My own contribution to the discussion was merely to point out why learning theory predicts that people would be less likely to become addicted to snus than to cigarettes, but why it is fairly easy to move to snus from the poison sticks. The amount of nicotine that appears in the blood is roughly the same for both, but the rise time is much faster for smoking. This makes the "credit assignment problem" of learning systems easier - making the association between the action (smoking) and the reinforcement becomes much easier even with a small decrease in the time. The brain learns more from time differences than absolute values. The maintenance of the addiction is then caused by the total amount of nicotine (which causes the cholinergic systems to make more nicotinergic receptors). Nicotine is a learning enhancer, and this is usually the problem. It would be nice to have a less addictive learning enhancer with as well documented effect. Here is by the way the Hayek connection: addiction is simply mis-learning. We create spontaneous orders in our brains that are self-destructive.

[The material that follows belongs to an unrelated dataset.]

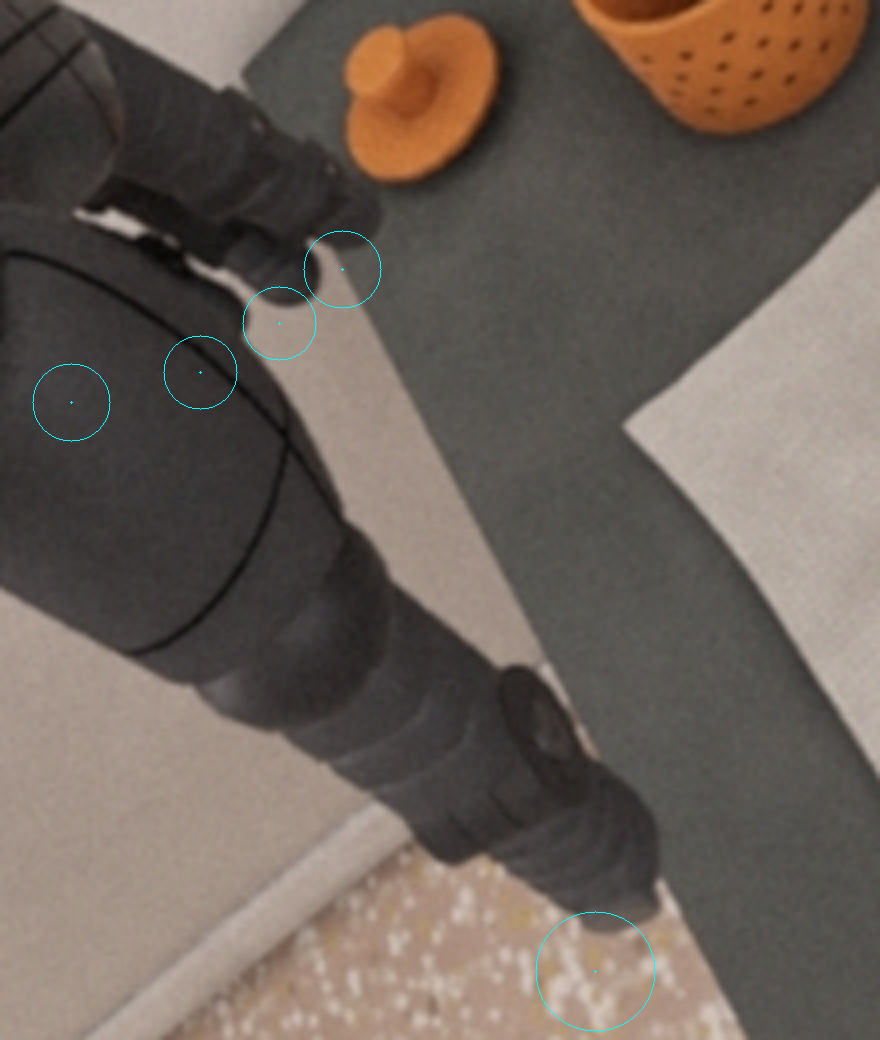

Dr Kunze pointed out that most nicotine replacement therapies doesn't work unless they are heavily supervised. Maybe a nicotine vaccine could help, but the ethical issues involved are problematic (it can only be tested on addicts, but would likely work best on non-users - and be a terrible temptation to government busybodies seeking to limit unhealthy behavior). But it is clear that we need new approaches to get out of addiction. Personally I believe a better understanding of the neurochemistry of memory and conditioning will enable us to use medicines to treat addiction within a not too far future. There already exist some tentative experimental drugs that lessen the risk of relapses by acting on the amygdala pathways.

During the lunch afterwards I entertained happily shocked participants with explanations of how snus is actually used. It made me realize that I do indeed come from a northern barbaric country.